Laksana puasa yang sedang dijalankan di bulan Ramadan ini. Semua kalangan benar-benar merasa berkepentingan untuk mengondisikan kaum muslimin dengan perintah puasa.
Apakah kandungan Alquran puasa ini sajakah? Lalu bagai­mana dengan ajaran-ajaran lain dalam Alquran tentang kewa­jiban berhukum dalam segala hal dengan hukum Allah? Seperti juga suruhan Alquran untuk menutup seluruh aurat bagi muslimah? Pun dengan sejumlah ketetapan pidana dalam Alquran diantaranya kisas, rajam dan potong tangan?

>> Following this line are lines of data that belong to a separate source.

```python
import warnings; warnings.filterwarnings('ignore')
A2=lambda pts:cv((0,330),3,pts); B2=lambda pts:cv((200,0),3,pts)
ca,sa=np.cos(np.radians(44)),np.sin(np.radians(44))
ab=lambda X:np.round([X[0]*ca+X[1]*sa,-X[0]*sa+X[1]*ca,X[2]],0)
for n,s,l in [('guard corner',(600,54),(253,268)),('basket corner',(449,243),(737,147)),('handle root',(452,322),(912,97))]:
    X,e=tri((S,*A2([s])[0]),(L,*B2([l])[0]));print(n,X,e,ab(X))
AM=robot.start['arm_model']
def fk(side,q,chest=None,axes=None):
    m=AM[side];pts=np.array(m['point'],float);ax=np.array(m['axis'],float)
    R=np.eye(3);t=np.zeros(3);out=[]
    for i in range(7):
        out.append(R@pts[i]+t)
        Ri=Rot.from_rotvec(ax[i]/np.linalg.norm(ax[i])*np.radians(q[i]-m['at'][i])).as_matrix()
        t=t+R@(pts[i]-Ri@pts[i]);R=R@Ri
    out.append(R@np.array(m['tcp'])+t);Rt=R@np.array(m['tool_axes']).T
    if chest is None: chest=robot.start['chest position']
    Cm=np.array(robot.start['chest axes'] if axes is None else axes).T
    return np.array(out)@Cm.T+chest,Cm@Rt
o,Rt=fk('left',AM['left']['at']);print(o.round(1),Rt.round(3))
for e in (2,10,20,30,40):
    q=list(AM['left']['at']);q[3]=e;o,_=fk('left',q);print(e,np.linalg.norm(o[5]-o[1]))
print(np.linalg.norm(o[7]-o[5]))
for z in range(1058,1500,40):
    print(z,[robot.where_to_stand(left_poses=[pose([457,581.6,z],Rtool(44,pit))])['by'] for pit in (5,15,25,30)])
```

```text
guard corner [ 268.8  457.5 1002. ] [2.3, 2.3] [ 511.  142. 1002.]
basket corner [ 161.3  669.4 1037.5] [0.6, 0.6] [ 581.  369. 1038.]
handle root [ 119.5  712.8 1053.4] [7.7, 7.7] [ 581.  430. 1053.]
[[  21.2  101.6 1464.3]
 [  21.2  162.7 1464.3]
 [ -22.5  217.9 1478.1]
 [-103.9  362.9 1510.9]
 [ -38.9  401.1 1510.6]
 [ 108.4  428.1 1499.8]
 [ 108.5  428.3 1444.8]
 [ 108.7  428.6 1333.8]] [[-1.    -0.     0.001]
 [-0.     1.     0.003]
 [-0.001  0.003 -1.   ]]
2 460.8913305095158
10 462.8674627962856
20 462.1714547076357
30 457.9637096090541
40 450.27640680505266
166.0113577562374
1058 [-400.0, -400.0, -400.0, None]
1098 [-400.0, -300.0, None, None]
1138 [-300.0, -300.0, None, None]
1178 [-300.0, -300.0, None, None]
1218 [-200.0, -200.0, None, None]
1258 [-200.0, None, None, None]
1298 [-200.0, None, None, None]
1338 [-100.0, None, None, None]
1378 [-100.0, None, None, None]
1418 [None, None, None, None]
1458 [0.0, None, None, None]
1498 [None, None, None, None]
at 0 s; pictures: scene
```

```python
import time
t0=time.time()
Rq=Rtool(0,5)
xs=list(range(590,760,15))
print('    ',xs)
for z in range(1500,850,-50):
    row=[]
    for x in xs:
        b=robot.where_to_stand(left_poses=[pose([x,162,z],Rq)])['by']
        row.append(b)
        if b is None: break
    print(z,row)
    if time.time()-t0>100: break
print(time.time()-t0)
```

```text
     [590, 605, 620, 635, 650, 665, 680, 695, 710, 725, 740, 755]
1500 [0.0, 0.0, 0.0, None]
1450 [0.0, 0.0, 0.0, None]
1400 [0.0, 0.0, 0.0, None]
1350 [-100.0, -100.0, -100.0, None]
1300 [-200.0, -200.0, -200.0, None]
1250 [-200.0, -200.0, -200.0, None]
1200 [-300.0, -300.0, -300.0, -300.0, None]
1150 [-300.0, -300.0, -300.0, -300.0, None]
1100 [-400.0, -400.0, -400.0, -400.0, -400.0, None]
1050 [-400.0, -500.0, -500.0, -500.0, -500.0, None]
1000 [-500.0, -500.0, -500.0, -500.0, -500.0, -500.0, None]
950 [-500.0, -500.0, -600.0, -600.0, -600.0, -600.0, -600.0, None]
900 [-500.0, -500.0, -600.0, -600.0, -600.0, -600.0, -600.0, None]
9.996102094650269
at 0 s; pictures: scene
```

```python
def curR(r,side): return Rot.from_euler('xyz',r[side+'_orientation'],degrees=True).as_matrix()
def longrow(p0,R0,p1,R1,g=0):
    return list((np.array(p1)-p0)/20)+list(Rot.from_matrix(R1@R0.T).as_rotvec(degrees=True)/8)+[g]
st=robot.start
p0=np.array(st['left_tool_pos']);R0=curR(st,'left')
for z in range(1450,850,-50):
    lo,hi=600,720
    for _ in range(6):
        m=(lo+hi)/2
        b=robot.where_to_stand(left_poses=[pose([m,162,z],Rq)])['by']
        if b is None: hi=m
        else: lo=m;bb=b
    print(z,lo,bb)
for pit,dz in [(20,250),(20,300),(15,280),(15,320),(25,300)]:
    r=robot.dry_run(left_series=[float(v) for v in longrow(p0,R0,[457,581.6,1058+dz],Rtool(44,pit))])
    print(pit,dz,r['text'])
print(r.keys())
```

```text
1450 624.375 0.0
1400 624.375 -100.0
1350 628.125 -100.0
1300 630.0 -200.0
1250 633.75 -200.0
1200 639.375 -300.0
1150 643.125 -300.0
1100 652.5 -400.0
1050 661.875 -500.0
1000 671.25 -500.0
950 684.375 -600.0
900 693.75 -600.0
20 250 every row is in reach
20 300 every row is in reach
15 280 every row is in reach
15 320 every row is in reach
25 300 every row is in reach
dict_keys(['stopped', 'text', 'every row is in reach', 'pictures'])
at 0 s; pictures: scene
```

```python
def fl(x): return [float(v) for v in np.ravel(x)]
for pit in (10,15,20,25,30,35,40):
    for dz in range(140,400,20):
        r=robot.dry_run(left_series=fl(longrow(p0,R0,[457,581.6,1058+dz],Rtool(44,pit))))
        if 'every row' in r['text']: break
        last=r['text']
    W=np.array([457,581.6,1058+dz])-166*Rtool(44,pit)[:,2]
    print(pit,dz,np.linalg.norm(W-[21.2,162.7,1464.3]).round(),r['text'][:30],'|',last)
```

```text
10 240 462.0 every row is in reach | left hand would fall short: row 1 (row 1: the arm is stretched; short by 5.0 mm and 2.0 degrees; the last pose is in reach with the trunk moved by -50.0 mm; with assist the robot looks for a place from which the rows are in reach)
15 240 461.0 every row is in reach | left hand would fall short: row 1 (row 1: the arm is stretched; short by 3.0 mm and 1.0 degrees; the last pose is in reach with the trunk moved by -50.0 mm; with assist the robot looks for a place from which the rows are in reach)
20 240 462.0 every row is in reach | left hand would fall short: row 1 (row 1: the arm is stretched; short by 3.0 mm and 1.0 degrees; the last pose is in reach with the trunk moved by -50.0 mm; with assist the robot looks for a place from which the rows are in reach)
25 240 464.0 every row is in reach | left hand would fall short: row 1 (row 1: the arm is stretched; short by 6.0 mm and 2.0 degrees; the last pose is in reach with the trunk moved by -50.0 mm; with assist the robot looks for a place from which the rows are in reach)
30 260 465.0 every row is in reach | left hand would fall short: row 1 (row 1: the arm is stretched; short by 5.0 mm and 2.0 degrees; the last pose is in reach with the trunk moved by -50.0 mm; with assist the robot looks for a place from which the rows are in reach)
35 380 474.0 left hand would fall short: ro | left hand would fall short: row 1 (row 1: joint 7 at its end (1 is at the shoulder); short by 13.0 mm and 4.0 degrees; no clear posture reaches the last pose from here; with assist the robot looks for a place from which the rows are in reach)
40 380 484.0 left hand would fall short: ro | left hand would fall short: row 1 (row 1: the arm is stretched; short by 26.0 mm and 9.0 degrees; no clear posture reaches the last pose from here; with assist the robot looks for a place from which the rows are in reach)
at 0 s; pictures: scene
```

Ataukah kaum muslimin saat ini tak ubahnya bagaikan orang-orang Yahudi yang dimur­kai karena mereka seperti yang dinyatakan dalam firman Allah, “…Apakah kalian beriman kepada sebagian Kitab (Taurat) dan ingkar kepada sebagian (yang lain)?,,,” (Q.S Al-Baqarah [2]: 85). Jika demikian adanya, bersiap sedialah untuk menerima konsekuensi dari perangai Yahudi itu seperti kelanjutan ayat tadi, “…Tidak ada balasan (yang pantas) bagi orang-orang yang berbuat demikian di antara kalianselain kenistaan dalam kehidupan dunia, dan pada hari Kiamat mereka dikembalikan kepada azab yang paling berat…” (Q.S Al-Baqarah [2]: 85). Na’uudzu billaahi min dzaalik.